A Twitter "bestof" List

November 11, 2019 • #

The only content feeds I regularly peruse anymore are my RSS subscriptions and Twitter. I’ve been trying to pull away a bit more from looking at Twitter so often. This is a common problem these days that people are responding to in much different ways. You’ve got folks like my co-workers Bill & James coming at it with a sanitization strategy, trying to clean up their feeds in various ways. Then you have those on the “Waldenponding” end of the spectrum (like Cal Newport) — deleting apps, deleting accounts, and fully checking out from the digital firehose.

Twitter bestof list

My approach so far has been to simply be more conscious of how often I reflexively open the app as a muscle memory movement whenever I have slack time. These apps (Facebook, Instagram, Twitter) all feed off of the “in-between” time when sitting on the couch, standing in line, et cetera. Then as happens with most of us, that slack time encroaches on non-slack time and soon we’re scrolling through Instagram while at dinner with someone or playing with the kids. We all do it, and it takes conscious effort to control. What’s helped me lately are the Screen Time reports iOS sends regularly that show the week-over-week trend in device usage and how it breaks down. As a week goes by, I try to remember that every few-minute-long Twitter session accrues against my total and will put me at an increase over last week — a small mental kick toward putting the governor on Twitter usage. Since I always have Kindle books at the ready, with each opening of Twitter a little bug in my brain says “why don’t you read a few pages instead?”
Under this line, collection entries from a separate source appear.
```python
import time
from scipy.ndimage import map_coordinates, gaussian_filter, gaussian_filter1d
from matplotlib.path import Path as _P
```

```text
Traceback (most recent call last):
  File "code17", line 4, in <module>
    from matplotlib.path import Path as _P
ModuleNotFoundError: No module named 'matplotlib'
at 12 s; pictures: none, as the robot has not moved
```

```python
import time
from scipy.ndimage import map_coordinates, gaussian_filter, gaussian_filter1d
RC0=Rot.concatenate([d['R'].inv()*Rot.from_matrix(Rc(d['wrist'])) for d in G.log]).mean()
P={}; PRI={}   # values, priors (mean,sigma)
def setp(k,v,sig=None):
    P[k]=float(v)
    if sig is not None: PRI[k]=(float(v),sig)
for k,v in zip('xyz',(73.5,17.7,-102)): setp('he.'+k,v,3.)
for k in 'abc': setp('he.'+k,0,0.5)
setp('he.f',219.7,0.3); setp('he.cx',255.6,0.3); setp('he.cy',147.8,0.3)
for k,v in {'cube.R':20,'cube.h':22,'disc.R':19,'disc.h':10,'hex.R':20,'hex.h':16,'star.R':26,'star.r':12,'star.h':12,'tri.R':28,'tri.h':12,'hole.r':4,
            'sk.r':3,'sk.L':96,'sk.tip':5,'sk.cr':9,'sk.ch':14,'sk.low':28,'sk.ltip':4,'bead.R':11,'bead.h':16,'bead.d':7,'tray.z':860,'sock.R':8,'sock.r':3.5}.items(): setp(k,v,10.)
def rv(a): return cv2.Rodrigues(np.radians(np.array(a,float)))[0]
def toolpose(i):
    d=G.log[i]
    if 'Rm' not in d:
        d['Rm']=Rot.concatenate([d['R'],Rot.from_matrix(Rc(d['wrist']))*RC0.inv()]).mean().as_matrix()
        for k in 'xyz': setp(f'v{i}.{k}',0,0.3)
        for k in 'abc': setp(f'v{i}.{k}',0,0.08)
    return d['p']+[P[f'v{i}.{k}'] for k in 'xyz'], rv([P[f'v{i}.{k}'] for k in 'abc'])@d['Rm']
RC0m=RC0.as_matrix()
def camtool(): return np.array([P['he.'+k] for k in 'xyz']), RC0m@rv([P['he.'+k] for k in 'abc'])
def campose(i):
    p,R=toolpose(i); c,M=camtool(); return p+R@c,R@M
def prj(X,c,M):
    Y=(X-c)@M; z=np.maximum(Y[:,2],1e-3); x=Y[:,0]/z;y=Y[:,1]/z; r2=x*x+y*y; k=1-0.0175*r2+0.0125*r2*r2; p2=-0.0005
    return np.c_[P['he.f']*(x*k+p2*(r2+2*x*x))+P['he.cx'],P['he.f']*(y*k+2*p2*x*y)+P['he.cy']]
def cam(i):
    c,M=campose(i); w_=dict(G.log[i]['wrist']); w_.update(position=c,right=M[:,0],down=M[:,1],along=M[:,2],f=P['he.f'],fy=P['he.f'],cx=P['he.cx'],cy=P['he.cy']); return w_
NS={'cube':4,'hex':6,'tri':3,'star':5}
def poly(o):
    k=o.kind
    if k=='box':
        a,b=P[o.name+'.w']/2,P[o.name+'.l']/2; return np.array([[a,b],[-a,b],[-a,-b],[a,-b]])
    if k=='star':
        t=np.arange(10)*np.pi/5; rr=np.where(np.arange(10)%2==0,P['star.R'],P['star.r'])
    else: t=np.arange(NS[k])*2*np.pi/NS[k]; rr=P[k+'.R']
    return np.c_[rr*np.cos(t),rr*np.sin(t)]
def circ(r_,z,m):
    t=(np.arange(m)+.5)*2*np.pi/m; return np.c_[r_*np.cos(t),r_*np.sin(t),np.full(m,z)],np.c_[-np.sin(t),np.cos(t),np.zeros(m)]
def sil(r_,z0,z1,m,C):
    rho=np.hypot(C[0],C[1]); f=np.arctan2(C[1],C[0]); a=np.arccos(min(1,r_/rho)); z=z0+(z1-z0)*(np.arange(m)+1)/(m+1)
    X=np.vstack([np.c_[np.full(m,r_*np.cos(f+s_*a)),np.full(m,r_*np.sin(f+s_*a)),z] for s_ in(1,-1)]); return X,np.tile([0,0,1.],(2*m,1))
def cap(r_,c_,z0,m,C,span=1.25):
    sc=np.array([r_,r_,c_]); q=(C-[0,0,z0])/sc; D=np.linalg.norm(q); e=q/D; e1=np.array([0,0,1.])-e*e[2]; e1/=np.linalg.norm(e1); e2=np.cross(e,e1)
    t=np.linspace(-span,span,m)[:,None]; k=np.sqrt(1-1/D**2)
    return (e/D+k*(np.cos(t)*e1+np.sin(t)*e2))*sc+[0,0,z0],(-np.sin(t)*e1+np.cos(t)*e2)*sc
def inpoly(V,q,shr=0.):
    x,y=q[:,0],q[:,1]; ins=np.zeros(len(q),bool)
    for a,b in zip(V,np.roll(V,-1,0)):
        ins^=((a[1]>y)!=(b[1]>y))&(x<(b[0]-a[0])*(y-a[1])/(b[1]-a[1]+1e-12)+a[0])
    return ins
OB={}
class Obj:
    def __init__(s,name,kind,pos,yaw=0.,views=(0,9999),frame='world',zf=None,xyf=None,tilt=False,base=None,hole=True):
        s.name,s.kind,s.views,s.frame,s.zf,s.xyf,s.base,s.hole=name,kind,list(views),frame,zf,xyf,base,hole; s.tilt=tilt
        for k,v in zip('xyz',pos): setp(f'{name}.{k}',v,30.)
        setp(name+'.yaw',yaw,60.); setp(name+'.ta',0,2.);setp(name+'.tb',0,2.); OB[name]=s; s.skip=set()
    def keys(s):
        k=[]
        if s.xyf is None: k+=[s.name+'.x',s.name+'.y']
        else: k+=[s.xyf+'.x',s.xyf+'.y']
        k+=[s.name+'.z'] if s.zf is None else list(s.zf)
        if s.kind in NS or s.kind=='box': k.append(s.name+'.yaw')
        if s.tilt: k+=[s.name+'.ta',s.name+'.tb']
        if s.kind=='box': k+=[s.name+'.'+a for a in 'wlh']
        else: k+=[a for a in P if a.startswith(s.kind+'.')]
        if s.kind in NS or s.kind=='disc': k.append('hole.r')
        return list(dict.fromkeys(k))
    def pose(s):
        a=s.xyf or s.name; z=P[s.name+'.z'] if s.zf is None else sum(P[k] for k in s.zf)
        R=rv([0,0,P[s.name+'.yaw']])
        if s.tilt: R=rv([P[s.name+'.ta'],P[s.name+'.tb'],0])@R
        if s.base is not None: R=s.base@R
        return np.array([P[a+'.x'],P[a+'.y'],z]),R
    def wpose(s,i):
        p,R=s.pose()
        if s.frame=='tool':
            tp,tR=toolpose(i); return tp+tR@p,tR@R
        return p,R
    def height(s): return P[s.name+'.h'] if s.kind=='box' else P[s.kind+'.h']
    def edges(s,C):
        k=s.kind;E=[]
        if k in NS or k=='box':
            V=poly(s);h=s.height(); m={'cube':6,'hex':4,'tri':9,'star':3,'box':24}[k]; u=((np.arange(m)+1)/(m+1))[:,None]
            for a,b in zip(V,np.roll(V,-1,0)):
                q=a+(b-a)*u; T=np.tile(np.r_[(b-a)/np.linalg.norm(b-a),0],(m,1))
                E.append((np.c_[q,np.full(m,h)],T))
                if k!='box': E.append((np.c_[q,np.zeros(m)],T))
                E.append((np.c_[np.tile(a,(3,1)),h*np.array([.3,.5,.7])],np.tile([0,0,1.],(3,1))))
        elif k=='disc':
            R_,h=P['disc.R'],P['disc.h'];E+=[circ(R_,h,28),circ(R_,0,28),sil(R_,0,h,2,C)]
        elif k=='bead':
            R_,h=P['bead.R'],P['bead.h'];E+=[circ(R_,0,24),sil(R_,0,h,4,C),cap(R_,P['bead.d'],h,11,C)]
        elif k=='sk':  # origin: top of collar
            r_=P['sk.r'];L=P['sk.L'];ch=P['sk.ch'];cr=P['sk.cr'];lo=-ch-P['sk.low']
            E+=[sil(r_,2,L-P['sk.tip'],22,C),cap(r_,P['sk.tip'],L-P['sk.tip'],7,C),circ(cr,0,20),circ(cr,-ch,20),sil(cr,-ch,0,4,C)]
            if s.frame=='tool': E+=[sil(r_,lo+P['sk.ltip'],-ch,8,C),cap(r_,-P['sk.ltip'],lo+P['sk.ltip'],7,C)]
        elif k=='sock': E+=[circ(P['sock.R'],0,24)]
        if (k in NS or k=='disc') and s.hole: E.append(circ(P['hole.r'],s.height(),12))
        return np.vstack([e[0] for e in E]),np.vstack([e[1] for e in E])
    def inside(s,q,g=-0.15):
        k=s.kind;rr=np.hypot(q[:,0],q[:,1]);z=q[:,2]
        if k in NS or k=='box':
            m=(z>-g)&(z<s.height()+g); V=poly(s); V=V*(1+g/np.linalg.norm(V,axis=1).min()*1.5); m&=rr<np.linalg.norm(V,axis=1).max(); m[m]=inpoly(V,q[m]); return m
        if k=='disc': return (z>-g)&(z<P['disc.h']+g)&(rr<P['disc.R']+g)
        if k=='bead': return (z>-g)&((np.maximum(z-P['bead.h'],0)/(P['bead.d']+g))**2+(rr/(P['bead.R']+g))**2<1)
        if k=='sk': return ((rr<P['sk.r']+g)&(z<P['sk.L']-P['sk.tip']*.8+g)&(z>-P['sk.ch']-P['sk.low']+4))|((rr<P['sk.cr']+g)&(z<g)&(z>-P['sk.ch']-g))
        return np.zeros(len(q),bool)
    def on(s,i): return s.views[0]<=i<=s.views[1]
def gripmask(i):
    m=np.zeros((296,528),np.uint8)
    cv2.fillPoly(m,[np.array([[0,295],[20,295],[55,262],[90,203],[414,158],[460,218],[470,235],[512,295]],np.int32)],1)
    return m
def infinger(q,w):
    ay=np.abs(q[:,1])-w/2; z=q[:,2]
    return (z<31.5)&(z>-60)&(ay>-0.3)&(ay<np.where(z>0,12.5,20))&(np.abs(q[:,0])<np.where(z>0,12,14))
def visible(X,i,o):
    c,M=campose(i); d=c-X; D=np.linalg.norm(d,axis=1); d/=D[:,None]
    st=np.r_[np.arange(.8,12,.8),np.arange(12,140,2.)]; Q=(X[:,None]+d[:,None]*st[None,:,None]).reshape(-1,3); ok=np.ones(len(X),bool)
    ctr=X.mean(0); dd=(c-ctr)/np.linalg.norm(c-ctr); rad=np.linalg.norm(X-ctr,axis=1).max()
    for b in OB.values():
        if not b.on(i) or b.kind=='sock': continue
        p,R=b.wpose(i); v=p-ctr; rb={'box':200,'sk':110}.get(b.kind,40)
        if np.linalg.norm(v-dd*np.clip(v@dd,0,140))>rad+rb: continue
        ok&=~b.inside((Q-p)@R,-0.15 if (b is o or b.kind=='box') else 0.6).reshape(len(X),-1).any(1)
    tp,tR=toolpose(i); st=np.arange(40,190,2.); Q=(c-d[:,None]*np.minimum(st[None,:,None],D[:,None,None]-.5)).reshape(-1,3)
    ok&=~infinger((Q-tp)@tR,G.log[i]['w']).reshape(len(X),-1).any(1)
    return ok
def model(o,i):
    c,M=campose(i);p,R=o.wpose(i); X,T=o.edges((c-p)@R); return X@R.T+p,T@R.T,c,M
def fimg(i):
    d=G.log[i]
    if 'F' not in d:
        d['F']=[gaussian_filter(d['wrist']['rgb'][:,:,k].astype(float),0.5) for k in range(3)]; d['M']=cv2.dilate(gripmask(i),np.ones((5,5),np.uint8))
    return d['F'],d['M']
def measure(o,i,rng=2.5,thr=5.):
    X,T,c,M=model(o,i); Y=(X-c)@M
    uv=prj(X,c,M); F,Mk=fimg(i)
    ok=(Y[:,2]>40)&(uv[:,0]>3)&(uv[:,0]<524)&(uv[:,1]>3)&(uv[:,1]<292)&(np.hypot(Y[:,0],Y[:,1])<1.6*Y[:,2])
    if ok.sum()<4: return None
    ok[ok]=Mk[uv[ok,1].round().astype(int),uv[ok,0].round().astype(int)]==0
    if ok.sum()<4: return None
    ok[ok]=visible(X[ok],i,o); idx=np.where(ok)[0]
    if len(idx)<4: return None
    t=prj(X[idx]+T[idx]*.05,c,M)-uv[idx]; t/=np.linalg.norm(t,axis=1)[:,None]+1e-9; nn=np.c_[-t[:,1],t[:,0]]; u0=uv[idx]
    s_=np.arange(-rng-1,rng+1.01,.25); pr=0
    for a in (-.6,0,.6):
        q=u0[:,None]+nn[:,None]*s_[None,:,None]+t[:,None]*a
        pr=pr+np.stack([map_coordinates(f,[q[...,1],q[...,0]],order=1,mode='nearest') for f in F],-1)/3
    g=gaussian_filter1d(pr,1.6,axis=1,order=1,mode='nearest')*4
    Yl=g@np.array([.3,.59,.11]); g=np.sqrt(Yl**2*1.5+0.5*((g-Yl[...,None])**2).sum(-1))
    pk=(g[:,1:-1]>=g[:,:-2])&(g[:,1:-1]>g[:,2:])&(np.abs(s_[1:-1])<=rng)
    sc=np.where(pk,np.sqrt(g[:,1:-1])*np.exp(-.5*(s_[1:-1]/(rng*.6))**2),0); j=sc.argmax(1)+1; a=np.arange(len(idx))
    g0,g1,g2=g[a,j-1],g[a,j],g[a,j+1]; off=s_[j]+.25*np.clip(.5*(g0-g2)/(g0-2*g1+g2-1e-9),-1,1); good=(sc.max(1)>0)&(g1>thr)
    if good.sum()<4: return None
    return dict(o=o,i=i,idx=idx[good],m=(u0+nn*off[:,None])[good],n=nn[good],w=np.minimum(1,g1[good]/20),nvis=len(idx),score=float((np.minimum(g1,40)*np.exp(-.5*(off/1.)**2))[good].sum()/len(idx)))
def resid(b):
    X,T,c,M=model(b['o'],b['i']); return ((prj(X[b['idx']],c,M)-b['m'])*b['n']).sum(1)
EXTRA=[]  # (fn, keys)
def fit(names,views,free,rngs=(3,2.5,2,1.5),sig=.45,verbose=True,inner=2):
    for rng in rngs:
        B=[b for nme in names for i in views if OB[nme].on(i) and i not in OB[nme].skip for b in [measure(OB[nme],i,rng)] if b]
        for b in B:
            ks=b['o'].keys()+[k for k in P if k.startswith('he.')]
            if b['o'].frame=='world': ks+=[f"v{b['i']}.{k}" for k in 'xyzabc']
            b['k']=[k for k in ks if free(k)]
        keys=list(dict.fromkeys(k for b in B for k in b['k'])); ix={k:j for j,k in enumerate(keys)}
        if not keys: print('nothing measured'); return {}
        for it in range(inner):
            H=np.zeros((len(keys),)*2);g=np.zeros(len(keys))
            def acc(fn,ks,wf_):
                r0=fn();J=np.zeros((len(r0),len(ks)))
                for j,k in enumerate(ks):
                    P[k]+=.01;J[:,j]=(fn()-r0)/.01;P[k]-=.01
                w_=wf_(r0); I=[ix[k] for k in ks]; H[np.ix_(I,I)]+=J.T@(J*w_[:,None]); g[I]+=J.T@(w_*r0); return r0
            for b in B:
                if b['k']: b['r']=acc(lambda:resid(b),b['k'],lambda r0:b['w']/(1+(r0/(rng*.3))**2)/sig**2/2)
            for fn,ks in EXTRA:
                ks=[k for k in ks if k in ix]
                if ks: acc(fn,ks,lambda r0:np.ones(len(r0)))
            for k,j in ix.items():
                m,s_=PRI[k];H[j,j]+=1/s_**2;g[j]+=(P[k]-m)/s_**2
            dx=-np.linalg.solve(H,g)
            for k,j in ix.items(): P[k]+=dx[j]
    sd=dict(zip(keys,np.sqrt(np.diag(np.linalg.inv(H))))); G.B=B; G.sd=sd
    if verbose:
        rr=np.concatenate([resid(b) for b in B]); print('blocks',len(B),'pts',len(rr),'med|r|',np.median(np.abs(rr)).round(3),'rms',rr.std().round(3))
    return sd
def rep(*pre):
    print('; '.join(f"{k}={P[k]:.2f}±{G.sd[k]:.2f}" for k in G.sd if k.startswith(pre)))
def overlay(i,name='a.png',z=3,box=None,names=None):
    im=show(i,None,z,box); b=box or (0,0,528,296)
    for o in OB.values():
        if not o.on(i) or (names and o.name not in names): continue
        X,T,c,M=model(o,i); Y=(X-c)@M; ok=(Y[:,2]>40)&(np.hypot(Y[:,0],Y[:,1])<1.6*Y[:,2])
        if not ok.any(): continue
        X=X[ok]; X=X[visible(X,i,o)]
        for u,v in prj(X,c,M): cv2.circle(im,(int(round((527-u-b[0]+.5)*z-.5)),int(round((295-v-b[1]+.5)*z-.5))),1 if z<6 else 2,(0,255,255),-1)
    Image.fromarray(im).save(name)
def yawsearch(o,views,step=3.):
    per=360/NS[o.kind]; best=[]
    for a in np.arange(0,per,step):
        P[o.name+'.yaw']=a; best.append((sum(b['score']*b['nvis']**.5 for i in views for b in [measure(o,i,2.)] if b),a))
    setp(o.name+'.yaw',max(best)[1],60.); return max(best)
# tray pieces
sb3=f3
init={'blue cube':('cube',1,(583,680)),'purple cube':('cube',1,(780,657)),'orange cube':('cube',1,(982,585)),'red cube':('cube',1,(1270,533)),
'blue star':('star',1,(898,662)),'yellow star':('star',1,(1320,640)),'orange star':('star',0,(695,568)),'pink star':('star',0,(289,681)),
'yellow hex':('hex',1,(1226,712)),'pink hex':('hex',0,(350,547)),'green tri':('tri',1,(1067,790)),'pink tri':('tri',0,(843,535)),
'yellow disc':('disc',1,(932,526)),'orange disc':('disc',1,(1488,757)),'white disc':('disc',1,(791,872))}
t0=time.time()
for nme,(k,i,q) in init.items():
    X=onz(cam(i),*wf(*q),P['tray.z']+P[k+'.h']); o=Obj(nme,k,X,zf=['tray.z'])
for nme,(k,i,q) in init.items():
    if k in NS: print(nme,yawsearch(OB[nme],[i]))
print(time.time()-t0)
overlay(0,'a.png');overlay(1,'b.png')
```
Over the weekend I decided to try out James’s method of using Twitter lists for a more targeted feed1. So I created a private “bestof” list and gradually curated (so far) 43 people into that list. In the Twitter iOS app, a list can be pinned to the main view and becomes a pane you can swipe over to. In two days of usage it’s been an excellent substitute to the main firehose feed of infinite content. Because lists, from what I can tell, don’t display algorithmically-generated feed items, you get a simple reverse-sorted feed of posts from all accounts in the list. If I open it up after 5 or 6 hours have gone by, a minute or so scrolling down gets me back to where I was. I can read all of the posts over that time period. Reaching Twitter “inbox zero” has been impossible since about 2010 — following too many people, but also Twitter is on a mission (understandably) to never let you run out of things to read.

I still plan on keeping the Twitter habit as curbed as possible in favor of higher bandwidth books and papers, but this is a huge step in the right direction for filtering the signal from the noise.

  1. Trying to wrangle the main feed is too much work. I just left it alone.